でも、あなたの子供は今日で満1カ月!完璧な写真が撮れるように、とっておきの服を着せ、光の当たり具合も調整した。今朝、Facebookに最高の一枚を投稿して、誰かが「いいね!」を付けてくれるのを何度も確認している。
しかし、数々の「いいね!」やコメントに目を通してから、あなたは気づいてしまう。インターネット好きの義理の母親がまだ愛する孫の写真に反応してくれていないことに。
どうして?何があったのか?もしかしたらまだ見ていないのかも…それとも洋服が気に入らなかったのか…。ひょっとして、あなたのことをあまり良い母親だと思ってくれていないのかもしれない。
高校時代からの友人はどうだろう?あなたはいつも彼女の子供たちの写真に「いいね!」をしているし、コメントもしている…それなのになぜ彼女はあなたの赤ちゃんの写真を受け入れてくれないのだろう?もしかすると、自分はだめな母親だということなのだろうか、とあなたは思う。
こんなシナリオはばかげていると感じる人もいるだろう。しかし、初めて子供を産んだばかりの母親がFacebookを使うと、現実にこんなことがしょっちゅう起こるのだ。
そういうわけで、私の教え子の大学院生が、子どもが生まれたばかりの両親とSNSのかかわり方について調査することを提案してくれた時、私はそのチャンスに飛びついた。彼らは、私が取り組んでいる子育て研究「New Parents Project」にそれを加えるよう勧めてくれたのだ。私は親になりたての人がSNSを使用する頻度や、特に利用頻度の高い人の動機、そしてそれが彼らの精神衛生にどのような影響を与える可能性があるのか、について興味があった。ここにその研究結果を紹介していく。
◆なぜ投稿せずにいられないのか?
Darkdiamond67 / Shutterstock.com
新生児の世話で忙しく、疲れている母親がなぜ貴重な時間を使ってFacebook用に完璧な赤ちゃんの画像を作成するのだろうか?さらに、なぜFacebook上の「友人」が子どもの写真にどう反応してくれるかそこまで気にしなければならないのか?友達といっても、家族や近い友人以外の多くはほとんど会うこともないような人たちなのだ。

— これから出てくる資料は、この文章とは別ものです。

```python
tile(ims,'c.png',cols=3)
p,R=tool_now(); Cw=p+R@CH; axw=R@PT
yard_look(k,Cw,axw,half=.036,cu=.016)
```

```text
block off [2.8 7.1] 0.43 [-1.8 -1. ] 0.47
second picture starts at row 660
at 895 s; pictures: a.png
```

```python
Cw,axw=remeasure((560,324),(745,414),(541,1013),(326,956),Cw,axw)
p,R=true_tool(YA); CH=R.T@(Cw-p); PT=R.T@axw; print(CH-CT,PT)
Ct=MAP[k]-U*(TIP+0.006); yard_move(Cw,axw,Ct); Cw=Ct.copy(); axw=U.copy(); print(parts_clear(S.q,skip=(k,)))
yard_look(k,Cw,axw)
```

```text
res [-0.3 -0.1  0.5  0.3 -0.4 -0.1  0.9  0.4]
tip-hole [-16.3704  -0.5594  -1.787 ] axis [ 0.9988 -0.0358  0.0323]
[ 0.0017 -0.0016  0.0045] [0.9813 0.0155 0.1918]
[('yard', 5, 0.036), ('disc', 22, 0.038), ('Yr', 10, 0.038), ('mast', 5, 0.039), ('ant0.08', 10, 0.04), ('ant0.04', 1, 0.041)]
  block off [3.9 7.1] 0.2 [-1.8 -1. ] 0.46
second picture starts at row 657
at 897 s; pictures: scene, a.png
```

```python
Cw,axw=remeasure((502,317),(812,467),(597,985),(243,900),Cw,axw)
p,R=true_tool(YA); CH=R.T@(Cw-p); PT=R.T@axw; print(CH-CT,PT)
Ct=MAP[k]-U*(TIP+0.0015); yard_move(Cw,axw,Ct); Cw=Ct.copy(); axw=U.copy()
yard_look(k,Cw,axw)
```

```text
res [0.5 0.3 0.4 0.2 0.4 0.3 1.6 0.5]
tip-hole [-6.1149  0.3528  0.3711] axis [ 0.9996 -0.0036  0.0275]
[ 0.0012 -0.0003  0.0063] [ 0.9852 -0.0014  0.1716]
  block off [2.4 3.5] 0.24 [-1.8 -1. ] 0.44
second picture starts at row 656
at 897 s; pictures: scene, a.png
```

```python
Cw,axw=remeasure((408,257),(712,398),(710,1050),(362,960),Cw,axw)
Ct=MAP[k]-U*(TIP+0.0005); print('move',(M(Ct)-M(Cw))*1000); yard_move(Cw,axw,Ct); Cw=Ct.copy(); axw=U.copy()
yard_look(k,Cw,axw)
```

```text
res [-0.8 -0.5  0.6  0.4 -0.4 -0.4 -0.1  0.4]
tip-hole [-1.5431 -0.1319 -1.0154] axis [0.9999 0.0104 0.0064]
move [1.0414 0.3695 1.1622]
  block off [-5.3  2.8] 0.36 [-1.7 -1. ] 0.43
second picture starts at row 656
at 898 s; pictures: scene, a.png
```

それは、つながるためだ。新米ママというのはどうしようもなく孤独を感じることがある。
私がFacebookを始めた2008年、私の娘は乳児期を過ぎた頃だったが、私はすぐにFacebookというのは赤ちゃんや小さい子供の写真や投稿だらけだ、と気が付いた。
この現象を認識したのは私だけではなかった。2009年にはFacebook上で親が「オーバーシェア(過度なシェア)」する風潮の中、シェアされた内容をコミカルに紹介する「“STFU, parents”」という投稿型のユーモアサイトも立ち上げられた。
私もまさに、その状態に陥っていた。娘が何かできるようになったり、冒険をしたりする様子を最高の写真に収めようと必死になり、また、「いいね!」やコメントの嵐を待ち望むようになっていた。当時の私はフルタイムで働きながらの子育てに悪戦苦闘しており、その活力源となるものを求めていたのだ。
しかし、いつもそれで元気になれるわけではなかった。